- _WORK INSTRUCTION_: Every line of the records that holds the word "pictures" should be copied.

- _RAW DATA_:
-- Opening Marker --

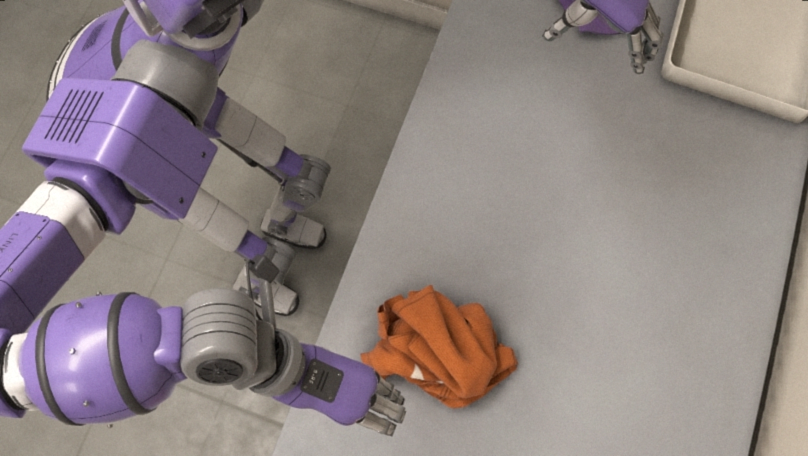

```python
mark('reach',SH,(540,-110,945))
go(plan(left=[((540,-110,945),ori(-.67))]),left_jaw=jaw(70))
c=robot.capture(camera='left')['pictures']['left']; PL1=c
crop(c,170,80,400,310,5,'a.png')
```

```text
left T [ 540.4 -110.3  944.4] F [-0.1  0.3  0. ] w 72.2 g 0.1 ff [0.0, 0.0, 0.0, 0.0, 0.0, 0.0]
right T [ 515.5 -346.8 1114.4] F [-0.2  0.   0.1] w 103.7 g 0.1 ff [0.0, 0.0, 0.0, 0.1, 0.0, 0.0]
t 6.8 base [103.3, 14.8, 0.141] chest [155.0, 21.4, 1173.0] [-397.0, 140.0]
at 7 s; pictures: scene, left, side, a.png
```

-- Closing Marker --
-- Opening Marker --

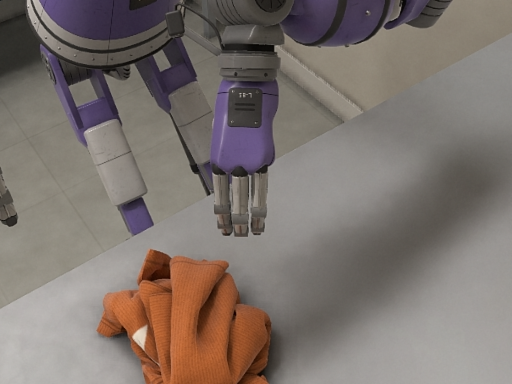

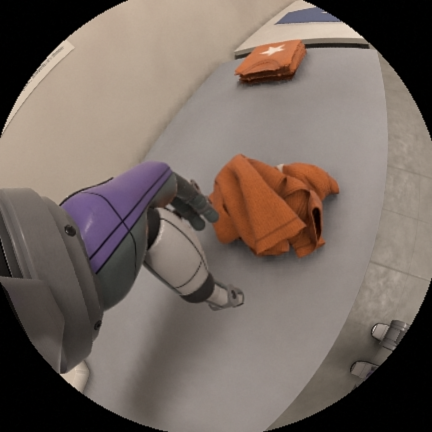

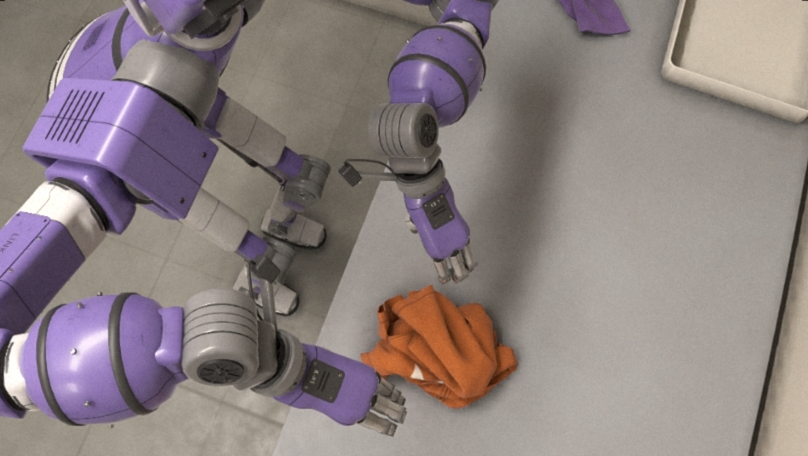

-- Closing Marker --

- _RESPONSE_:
c=robot.capture(camera='left')['pictures']['left']; PL1=c
at 7 s; pictures: scene, left, side, a.png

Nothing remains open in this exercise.